Surface-enhanced 2DIR spectroscopy of nm-thick films using plasmonic nano-arrays

The ability to interrogate structure and dynamics of molecules at interfaces is crucial for many fields of science and technology. In this chapter, we discuss the implementation of surface-enhanced two-dimensional infrared (SE 2DIR) vibrational spectroscopy to examine molecules in thin films down to a monolayer, enabled by lithographically-fabricated plasmonic nano-antenna arrays. A variety of nonlinear IR measurements are presented for sample films of different thicknesses, ranging from a monolayer to ca. 100 nm, including diagonal and cross peak 3rd-order SE 2DIR measurements and diagonal 5th-order SE IR measurements. High raw-signal enhancement factors reaching 5.1 × 10⁴ were obtained for diagonal peaks of a carbonyl stretching mode in a 1.5 nm thick sample via the 3rd-order SE 2DIR measurements.
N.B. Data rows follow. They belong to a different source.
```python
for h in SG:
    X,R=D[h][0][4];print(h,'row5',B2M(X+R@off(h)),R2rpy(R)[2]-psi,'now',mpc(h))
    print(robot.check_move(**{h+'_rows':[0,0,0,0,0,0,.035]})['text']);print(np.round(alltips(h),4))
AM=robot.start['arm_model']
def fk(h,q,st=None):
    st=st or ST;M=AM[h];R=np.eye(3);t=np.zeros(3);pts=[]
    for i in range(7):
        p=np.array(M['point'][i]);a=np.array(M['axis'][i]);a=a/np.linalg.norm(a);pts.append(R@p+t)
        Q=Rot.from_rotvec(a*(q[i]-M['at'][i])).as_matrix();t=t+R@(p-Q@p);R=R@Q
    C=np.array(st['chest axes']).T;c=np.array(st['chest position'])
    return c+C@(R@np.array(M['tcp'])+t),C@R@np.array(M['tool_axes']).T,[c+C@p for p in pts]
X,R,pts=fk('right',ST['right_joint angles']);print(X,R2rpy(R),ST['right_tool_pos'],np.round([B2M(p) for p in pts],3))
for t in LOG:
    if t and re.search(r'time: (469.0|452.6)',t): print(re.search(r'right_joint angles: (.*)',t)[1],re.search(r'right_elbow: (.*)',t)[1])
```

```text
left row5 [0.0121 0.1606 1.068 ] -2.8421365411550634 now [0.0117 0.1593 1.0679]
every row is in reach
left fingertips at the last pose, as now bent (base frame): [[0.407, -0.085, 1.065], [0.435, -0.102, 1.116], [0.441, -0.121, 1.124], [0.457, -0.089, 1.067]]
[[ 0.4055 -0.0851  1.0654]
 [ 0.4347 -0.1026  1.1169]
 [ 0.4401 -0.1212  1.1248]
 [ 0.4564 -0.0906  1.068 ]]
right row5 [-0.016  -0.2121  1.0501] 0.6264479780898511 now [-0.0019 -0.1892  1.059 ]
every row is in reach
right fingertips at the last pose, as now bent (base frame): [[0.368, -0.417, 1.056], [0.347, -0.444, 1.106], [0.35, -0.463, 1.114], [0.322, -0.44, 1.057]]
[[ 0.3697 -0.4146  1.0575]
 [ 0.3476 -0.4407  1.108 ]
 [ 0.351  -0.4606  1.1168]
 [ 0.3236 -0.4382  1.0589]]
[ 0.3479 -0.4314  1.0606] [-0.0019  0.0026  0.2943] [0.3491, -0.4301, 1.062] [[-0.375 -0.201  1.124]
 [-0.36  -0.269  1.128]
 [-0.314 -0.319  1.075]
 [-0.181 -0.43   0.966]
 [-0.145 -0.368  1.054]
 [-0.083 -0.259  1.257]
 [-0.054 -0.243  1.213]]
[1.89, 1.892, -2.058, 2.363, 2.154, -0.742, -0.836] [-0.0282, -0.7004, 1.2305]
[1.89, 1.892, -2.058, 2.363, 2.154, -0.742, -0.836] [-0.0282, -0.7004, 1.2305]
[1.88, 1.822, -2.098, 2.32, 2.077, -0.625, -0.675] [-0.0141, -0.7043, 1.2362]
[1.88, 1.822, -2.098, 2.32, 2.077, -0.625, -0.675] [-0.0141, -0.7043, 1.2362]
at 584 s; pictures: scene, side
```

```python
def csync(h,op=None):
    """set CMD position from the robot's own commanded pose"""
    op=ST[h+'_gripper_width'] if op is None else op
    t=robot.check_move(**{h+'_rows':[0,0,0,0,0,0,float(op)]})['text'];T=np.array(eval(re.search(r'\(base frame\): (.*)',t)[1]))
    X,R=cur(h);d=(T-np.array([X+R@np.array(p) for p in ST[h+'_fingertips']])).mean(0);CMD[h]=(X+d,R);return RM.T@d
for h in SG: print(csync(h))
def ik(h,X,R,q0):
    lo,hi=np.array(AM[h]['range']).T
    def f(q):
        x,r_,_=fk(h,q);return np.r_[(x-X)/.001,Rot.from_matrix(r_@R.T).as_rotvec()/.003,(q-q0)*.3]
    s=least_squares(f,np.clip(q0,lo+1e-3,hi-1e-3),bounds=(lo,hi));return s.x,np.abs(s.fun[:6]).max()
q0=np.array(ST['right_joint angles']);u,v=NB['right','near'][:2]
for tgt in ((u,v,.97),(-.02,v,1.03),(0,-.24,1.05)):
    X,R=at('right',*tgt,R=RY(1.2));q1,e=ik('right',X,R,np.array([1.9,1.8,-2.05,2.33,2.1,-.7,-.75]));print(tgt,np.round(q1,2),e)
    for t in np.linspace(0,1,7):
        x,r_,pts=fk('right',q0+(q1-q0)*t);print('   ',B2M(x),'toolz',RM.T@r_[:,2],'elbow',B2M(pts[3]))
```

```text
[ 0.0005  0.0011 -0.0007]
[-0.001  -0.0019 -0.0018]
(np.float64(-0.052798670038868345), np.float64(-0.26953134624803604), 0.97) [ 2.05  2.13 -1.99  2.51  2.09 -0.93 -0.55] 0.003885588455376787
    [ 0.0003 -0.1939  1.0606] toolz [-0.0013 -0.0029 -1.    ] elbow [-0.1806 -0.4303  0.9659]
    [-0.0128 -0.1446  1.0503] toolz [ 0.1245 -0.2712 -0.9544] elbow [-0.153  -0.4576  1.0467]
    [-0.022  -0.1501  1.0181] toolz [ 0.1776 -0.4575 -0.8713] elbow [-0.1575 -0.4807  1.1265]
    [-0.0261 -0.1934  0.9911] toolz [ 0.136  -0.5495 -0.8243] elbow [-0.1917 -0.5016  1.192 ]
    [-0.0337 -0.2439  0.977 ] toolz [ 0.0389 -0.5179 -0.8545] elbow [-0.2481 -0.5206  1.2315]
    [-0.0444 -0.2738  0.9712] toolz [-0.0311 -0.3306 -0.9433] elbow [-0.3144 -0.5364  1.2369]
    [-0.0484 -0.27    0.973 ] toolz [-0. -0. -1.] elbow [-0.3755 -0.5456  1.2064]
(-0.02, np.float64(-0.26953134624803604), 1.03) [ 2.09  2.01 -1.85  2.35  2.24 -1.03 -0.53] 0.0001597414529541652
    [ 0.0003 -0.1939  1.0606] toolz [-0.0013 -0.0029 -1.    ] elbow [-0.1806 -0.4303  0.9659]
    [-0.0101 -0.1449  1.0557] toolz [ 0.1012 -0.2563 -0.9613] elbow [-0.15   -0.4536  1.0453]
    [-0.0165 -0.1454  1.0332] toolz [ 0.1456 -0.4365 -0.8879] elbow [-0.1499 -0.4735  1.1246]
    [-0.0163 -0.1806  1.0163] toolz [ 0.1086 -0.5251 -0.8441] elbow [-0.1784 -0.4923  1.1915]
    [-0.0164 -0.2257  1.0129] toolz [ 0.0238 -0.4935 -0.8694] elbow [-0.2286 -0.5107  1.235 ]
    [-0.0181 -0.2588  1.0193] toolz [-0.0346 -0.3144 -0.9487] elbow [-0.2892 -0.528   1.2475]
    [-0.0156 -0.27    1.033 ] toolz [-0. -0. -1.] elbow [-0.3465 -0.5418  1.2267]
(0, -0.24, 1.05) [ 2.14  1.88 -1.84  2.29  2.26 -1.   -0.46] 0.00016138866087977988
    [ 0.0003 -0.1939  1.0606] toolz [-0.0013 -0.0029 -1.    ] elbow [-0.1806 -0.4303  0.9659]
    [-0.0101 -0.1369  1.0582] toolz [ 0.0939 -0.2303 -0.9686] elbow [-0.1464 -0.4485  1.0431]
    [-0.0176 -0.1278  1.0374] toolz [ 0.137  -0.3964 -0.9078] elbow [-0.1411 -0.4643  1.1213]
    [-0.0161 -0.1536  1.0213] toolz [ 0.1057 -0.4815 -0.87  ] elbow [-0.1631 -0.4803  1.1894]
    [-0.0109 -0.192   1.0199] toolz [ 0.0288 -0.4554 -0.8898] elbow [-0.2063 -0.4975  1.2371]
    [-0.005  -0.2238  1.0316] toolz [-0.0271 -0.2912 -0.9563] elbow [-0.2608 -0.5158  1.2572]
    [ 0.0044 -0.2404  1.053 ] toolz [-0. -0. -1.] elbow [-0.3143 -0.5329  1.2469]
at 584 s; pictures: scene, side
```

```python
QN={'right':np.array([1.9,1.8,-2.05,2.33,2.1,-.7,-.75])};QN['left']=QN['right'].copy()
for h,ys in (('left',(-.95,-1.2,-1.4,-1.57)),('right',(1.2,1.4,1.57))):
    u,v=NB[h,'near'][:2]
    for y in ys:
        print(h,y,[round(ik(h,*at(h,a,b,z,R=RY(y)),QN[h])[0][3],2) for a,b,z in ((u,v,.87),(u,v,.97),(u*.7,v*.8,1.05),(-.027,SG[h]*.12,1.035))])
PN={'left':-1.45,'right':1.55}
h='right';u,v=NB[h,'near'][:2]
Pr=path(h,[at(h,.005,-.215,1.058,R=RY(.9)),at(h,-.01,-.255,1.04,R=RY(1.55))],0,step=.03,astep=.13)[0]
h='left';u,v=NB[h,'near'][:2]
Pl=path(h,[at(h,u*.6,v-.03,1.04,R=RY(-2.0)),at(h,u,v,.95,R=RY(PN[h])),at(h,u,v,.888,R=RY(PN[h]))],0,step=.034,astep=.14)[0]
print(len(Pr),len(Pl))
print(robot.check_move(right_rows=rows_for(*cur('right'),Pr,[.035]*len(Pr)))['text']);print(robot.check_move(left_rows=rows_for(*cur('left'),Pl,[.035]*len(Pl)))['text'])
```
A similar enhancement factor of 4.3 × 10⁴ was observed for cross peaks among the modes, frequency separated by ca. 350 cm⁻¹ and distance separated by over 12 Å, in nanometer-thick films. The mechanism of the enhancement was examined, using classical coupled oscillators approach. It revealed that for thicker samples the signal is dominated by a radiation damping mechanism, whereas the near-field enhancement is dominant for thinner samples of less than 3 nm thick. An application of SE 2DIR method to study sample monolayers and cross and diagonal peak waiting time dependences makes a wide arsenal of 2DIR techniques applicable for interrogating molecules at interfaces.